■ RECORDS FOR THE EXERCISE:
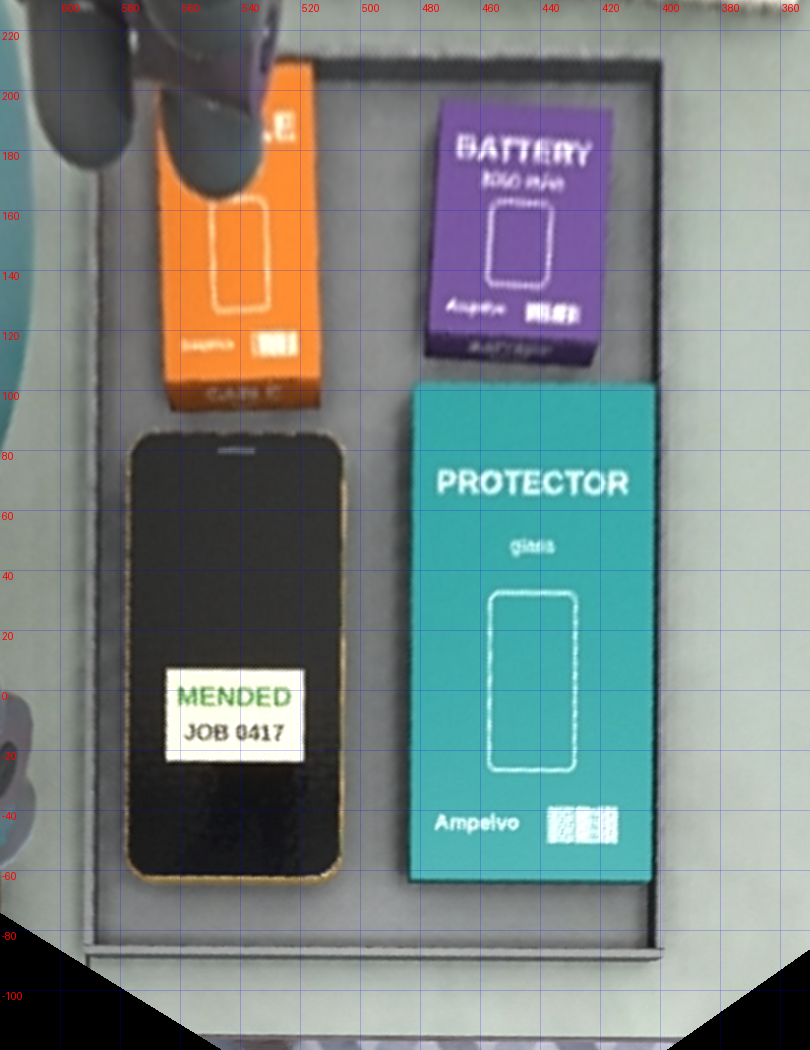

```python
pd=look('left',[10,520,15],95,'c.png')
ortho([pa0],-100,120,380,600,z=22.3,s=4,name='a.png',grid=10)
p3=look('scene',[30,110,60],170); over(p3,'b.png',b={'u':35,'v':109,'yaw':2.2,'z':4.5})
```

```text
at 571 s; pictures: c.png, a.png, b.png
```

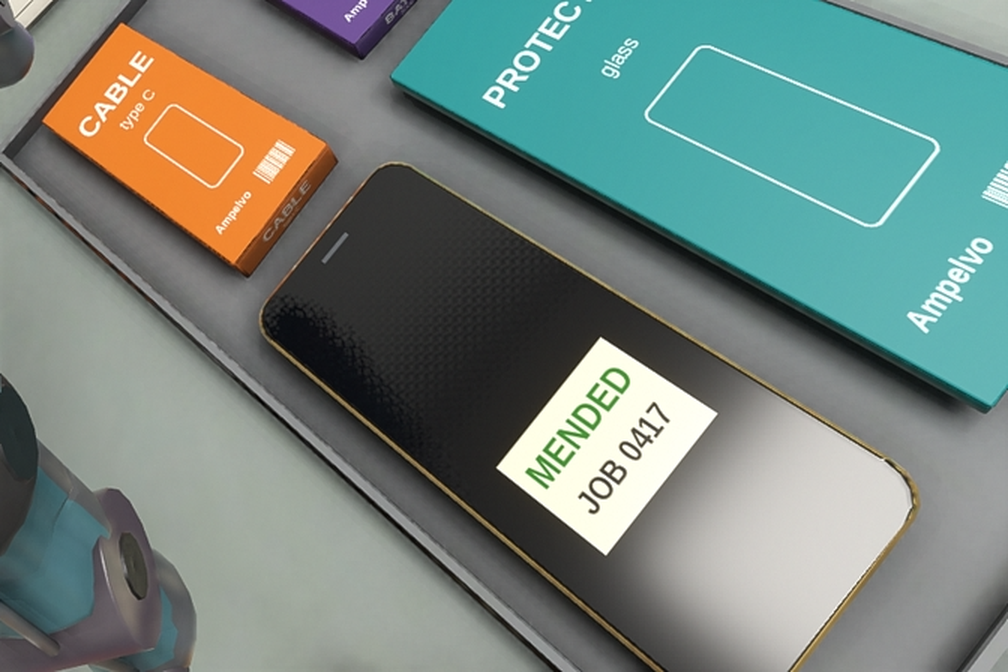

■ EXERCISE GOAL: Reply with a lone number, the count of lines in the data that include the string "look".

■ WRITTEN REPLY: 2